Kids: AH! We are not having a blast in the pool!

One of the security guards drew his nightstick, but Annabeth knocked the wind out of him with a well-placed kick. The other guard ran for the nearest alarm box.

Annabeth: Stop him!

Too late.

Just before Percy banged him on the head with a deck chair, he hit the alarm. Red lights flashed. Sirens wailed.

Percy: Lifeboats!

Theo: Go! I'll meet you there!

Before they could question me, I used my flying to get up the ship's roof. I materialized my bow and quiver and started shooting as many guards as I could, clearing a back for Percy, Theo, and Annabeth as they ran for one of the lifeboats.

I made sure I didn't kill the guards. They're entranced. It's not their fault they're working for Scarface.

As I shot, I saw Luke get onto the main deck and see me on the roof. He looked more confused than angry.

Luke: (confused) What are you doing? Don't walk on my roof.

Theo: FUCK YOUR ROOF! BING-BONG! SELAS!

A glowing silver arrow flew at the floor directly below Luke's feet. He got sent flying into the swimming pool.

After a few seconds, I flew off the roof and landed next to the lifeboat that Percy, Annabeth, and Tyson were heading in.

Percy: Really, Miller?!

Theo: It worked, didn't it?!

Annabeth: How do you launch this thing?!

A hellhound leaped at me, but Tyson slammed it aside with a fire extinguisher.

Percy: GET IN!

I activated my shield and blocked the first volley of arrows.

The lifeboat was hanging over the side of the ship, high above the water. Annabeth and Tyson were having no luck with the release pulley.

Theo: PERCY, TAKE OUT YOUR SWORD!

Percy uncapped Riptide.

Theo: HANG ON!

Percy and I cut the ropes. A shower of arrows whistled over our heads as we free-fell toward the ocean.

Percy: THERMOS!

Annabeth: WHAT?!

She was holding on to the boat straps for dear life, her hair flying straight up like a torch.

Tyson managed to open Percy's duffel bag and take out a thermos without losing his grip on it or the boat.

Arrows and javelins whistled past us.

Percy grabbed the thermos.

Percy: HANG ON!

Theo: WHAT DO YOU THINK WE'RE FUCKING DOING?!

Percy: WELL, HANG ON TIGHTER!

I hooked my feet under the boat's inflatable bench and held on to one of its straps, and as Tyson grabbed Annabeth and Percy by the backs of our shirts, Percy gave the thermos cap a quarter turn.

Instantly, a white sheet of wind jetted out of the thermos and propelled us sideways, turning our downward plummet into a forty-five-degree crash landing. The wind seemed to laugh as it shot from the thermos like it was glad to be free.

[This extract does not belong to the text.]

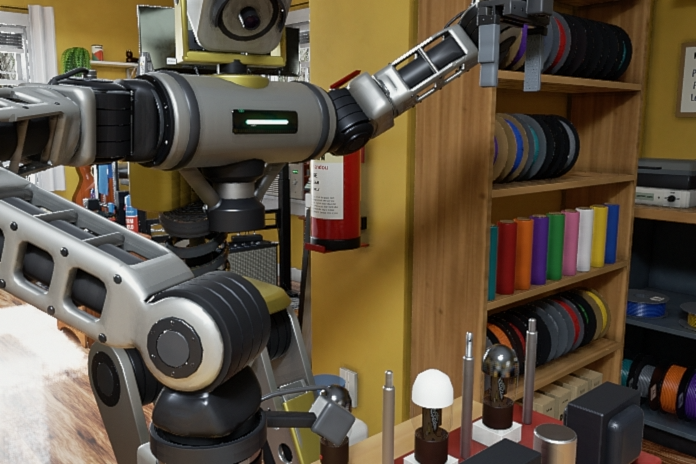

As we hit the ocean, we bumped once, twice, skipping like a stone, then we were whizzing along like a speed boat, salt spray in our faces and nothing but sea ahead.

I heard a wail of outrage from the ship behind us, but we were already out of weapon range. The Princess Andromeda faded to the size of a white toy boat in the distance, and then it was gone.